Faute disciplinaire d’un psychologue

CAA Lyon, 18 février 2014, n° 13LY02090

• Les faits. Un psychologue, recruté par le centre hospitalier Alpes-Isère depuis 1982 a fait l’objet d’un licenciement disciplinaire le 4 février 2011. La décision est motivée par l’échange de courriers électroniques entre celui-ci et une patiente dans le cadre d’un suivi sous forme d’e-thérapie.

Or cette pratique était contestée par le médecin psychiatre chef de service, qui suivait la patiente, et certains mails remettaient en cause le traitement du psychiatre, qui se disait de fait placé dans l’incapacité d’établir un diagnostic pertinent.

• En droit. Aux termes de l’article 28 de la loi du 13 juillet 1983 : « Tout fonctionnaire, quel que soit son rang dans la hiérarchie, est responsable de l’exécution des tâches qui lui sont confiées. Il doit se conformer aux instructions de son supérieur hiérarchique, sauf dans le cas où l’ordre donné est manifestement illégal et de nature à compromettre gravement un intérêt public. »

Aux termes de l’article 29 de la même loi : « Toute faute commise par un fonctionnaire dans l’exercice ou à l’occasion de l’exercice de ses fonctions l’expose à une sanction disciplinaire. »

• L’appréciation de la faute. L’échange de courriers électroniques entre le psychologue et la patiente se plaçait dans le cadre d’un suivi sous forme d’e-thérapie. Si quelques courriels peuvent être interprétés comme mettant en cause la pratique du psychiatre suivant la patiente et chef de service, ces éléments ne permettent pas de conclure que ce psychiatre a été de ce fait placé dans l’incapacité d’établir un diagnostic pertinent de la patiente.
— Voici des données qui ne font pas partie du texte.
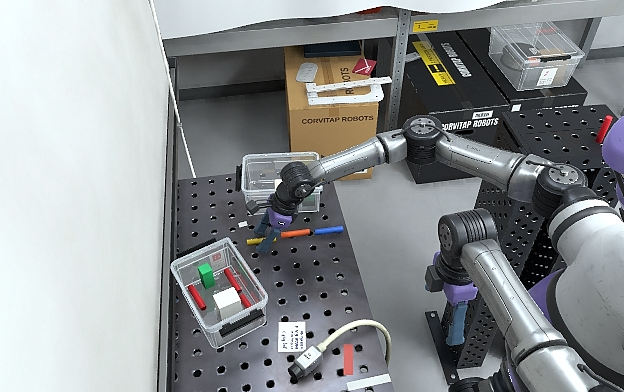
Toutefois, certains courriels isolés doivent être interprétés comme une remise en cause des prescriptions du corps médical.
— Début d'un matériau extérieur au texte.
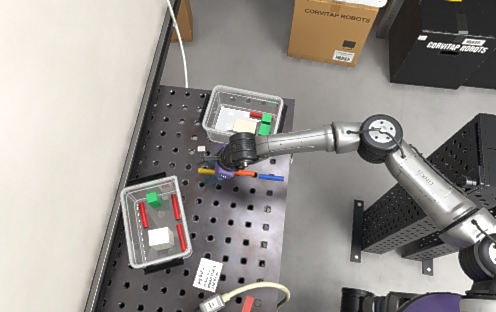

De plus, le médecin chef de service, sous l’autorité duquel le psychologue était placé, n’était pas informé des échanges de courriels entre celui-ci et la patiente, et ce, alors que l’e-thérapie n’est pas reconnue par ce psychiatre comme un protocole scientifiquement acceptable. Dès lors, la mise en place d’une e-thérapie et la nature de certains échanges constituent un manquement au devoir de loyauté qui incombait au psychologue vis-à-vis tant du centre hospitalier que du chef de service et de son équipe, de nature à justifier une sanction disciplinaire.

• L’appréciation de la sanction. Ce comportement isolé d’un professionnel jusque-là irréprochable s’est inscrit dans la continuité d’un traitement dont il avait la charge comme psychologue clinicien et dans un contexte où l’information du médecin chef de service était rendue moins facile par son rattachement à une unité de soins autre que celle au sein de laquelle la patiente en cause se trouvait globalement prise en charge. Dans ces conditions, le licenciement est une sanction disproportionnée.